The MCP server ships in apps/api — there's no separate process to run. Once your API is reachable on a public URL, set PUBLIC_WEBHOOK_BASE_URL to that origin (the same env var that anchors webhook routes), and the MCP issuer URL is derived automatically. Enable MCP on the Application from the panel and you're done — no extra ports, no extra container, no extra deploy.

Troubleshooting

404 on the MCP URL or any /.well-known/oauth-* path
MCP isn't enabled on the Application. In the operator panel: Applications → pick app → MCP → toggle MCP enabled.
401 with no WWW-Authenticate header
The MCP endpoint always replies 401 + WWW-Authenticate: Bearer resource_metadata="…/.well-known/oauth-protected-resource" on unauthenticated calls. If your client doesn't honour the hint, paste the discovery URL into oauth.authServerMetadataUrl in your mcp.json.

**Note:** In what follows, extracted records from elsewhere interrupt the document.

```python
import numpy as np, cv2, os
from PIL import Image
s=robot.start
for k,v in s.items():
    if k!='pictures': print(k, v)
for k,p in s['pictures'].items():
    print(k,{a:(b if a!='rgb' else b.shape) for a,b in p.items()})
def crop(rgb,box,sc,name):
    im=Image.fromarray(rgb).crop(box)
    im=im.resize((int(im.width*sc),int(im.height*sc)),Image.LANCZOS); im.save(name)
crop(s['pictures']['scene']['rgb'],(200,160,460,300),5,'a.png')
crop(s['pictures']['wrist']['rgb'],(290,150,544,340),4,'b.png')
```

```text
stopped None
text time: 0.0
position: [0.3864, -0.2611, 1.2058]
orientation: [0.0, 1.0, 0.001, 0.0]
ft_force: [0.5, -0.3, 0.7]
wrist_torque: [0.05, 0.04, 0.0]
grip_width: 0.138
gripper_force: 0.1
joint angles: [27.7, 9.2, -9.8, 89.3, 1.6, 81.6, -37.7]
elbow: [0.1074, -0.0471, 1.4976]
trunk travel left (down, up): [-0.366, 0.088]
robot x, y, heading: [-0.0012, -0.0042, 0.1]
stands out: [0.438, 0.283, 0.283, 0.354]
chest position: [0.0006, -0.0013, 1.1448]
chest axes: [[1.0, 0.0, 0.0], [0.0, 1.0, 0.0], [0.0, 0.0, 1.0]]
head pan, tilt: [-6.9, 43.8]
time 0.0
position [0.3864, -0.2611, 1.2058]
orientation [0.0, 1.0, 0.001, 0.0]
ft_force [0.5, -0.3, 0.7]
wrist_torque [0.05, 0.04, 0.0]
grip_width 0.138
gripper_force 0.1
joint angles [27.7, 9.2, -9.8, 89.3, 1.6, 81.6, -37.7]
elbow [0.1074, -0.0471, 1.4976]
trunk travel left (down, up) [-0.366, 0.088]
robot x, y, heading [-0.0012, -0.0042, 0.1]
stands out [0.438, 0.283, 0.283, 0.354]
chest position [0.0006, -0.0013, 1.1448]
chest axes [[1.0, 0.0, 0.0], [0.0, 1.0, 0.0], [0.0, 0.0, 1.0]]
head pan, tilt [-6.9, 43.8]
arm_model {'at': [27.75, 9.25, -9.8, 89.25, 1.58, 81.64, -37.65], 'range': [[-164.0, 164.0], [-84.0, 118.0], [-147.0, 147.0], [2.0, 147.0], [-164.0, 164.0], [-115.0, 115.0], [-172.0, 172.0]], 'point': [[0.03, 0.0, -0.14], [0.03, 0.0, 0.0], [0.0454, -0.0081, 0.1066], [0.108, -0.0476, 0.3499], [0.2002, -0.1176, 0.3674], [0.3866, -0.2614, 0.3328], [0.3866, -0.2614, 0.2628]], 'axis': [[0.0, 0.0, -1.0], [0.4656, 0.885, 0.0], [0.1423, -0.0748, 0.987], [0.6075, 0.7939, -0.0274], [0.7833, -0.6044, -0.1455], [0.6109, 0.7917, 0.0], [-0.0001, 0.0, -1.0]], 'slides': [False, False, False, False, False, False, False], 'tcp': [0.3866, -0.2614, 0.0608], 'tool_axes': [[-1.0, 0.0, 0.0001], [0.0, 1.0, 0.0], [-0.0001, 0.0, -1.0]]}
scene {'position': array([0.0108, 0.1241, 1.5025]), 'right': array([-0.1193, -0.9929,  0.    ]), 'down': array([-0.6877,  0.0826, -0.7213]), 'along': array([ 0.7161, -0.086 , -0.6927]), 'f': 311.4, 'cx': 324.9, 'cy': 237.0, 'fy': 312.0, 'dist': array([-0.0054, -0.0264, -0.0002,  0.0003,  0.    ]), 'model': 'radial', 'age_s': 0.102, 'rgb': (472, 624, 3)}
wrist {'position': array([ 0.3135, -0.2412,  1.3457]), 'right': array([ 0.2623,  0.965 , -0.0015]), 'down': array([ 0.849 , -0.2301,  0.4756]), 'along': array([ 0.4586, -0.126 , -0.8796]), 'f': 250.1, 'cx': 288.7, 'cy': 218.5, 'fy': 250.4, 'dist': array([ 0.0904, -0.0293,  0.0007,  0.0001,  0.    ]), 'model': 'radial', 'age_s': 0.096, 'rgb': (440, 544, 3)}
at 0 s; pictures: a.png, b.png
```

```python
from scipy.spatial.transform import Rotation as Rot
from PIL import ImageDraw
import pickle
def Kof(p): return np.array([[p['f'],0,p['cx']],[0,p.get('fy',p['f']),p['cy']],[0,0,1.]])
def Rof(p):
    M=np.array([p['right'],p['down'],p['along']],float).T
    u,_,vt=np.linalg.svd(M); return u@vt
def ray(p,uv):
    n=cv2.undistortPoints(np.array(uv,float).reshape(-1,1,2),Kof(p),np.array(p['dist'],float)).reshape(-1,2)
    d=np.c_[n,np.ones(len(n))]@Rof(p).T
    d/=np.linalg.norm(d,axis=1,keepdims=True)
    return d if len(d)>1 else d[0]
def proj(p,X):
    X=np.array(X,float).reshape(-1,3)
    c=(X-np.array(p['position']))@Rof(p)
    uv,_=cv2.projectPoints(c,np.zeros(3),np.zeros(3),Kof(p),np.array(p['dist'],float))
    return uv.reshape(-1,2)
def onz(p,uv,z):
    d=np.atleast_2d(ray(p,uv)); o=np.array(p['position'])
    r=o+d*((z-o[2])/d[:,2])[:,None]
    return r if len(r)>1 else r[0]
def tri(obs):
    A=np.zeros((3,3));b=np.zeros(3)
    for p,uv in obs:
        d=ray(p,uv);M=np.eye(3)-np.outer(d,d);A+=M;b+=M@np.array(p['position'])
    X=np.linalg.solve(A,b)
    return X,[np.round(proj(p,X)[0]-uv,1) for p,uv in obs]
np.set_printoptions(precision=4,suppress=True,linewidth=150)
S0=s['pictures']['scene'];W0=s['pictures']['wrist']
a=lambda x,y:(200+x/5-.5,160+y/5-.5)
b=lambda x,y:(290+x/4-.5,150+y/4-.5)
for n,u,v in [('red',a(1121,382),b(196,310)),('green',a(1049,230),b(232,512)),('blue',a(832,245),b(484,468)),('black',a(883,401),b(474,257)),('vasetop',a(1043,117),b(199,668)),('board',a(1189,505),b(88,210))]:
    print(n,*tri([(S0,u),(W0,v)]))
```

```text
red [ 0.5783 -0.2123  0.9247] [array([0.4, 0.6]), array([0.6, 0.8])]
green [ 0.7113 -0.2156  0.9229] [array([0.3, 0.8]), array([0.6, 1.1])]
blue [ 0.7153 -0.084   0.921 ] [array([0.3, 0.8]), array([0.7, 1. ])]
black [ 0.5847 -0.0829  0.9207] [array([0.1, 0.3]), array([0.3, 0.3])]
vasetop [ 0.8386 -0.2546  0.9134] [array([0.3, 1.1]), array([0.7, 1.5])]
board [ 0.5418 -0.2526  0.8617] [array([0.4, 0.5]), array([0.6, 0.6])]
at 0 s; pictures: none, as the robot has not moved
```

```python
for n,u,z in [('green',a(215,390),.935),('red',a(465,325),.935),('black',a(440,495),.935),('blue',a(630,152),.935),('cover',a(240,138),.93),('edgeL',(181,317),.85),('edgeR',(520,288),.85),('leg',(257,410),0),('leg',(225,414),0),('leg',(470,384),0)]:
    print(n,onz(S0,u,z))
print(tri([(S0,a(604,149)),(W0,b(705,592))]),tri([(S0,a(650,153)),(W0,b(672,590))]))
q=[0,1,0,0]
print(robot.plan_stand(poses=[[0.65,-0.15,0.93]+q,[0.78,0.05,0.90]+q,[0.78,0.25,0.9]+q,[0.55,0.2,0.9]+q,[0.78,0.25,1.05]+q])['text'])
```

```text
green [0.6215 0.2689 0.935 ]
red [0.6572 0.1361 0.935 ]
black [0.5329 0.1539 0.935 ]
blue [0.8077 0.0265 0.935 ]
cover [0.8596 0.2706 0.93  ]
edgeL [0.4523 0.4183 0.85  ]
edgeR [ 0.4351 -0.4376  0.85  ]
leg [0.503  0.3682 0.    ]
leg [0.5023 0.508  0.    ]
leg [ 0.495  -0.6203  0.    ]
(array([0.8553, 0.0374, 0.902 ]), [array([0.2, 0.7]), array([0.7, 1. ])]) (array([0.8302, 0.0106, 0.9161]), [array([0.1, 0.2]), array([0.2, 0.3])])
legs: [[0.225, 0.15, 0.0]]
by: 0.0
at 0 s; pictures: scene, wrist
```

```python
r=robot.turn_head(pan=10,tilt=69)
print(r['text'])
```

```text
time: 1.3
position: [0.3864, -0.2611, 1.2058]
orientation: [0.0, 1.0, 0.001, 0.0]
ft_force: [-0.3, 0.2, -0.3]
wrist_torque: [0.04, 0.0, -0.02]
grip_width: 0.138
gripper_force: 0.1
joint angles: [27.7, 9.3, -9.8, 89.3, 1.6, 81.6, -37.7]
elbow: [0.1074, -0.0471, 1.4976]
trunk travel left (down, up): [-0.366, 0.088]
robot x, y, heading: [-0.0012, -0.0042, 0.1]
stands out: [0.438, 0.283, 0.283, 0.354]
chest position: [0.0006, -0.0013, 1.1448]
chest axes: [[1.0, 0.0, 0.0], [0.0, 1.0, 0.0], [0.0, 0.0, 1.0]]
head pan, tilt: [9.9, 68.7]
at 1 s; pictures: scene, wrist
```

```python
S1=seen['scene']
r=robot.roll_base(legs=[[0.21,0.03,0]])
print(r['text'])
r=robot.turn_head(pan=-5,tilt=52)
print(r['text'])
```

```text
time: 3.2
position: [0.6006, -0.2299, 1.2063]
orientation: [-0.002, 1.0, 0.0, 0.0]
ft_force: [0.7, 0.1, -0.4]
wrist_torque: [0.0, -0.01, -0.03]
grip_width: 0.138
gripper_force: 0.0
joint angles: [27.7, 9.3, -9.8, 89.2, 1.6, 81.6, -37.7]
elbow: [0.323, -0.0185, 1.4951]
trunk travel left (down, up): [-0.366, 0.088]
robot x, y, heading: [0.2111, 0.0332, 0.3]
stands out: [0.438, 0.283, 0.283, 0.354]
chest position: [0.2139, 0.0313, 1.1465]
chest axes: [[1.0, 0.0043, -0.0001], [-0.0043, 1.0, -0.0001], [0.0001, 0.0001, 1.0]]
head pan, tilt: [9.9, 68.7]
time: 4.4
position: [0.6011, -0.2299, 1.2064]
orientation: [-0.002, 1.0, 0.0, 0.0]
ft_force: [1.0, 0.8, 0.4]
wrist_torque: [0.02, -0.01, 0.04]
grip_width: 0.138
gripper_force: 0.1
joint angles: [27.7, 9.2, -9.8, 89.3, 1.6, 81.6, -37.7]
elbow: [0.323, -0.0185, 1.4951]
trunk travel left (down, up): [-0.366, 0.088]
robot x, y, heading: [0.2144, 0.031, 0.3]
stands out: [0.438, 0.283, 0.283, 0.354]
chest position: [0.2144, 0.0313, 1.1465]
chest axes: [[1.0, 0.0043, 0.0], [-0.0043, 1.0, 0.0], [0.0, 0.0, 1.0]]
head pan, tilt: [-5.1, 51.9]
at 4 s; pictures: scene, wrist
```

invalid_request on /authorize
You're missing PKCE (code_challenge_method=S256) or response_type isn't code. Both are mandatory.
Unknown client_id or unregistered redirect_uri
Re-run dynamic registration with the exact redirect_uri you intend to use. The AS compares character-for-character.
tools/list returns []
The token is valid but for a different audience. Re-do the flow against the correct Application's MCP URL.
Sudden 401 mid-session
The operator likely rotated tokenGeneration (per-app kill switch). Re-run the flow.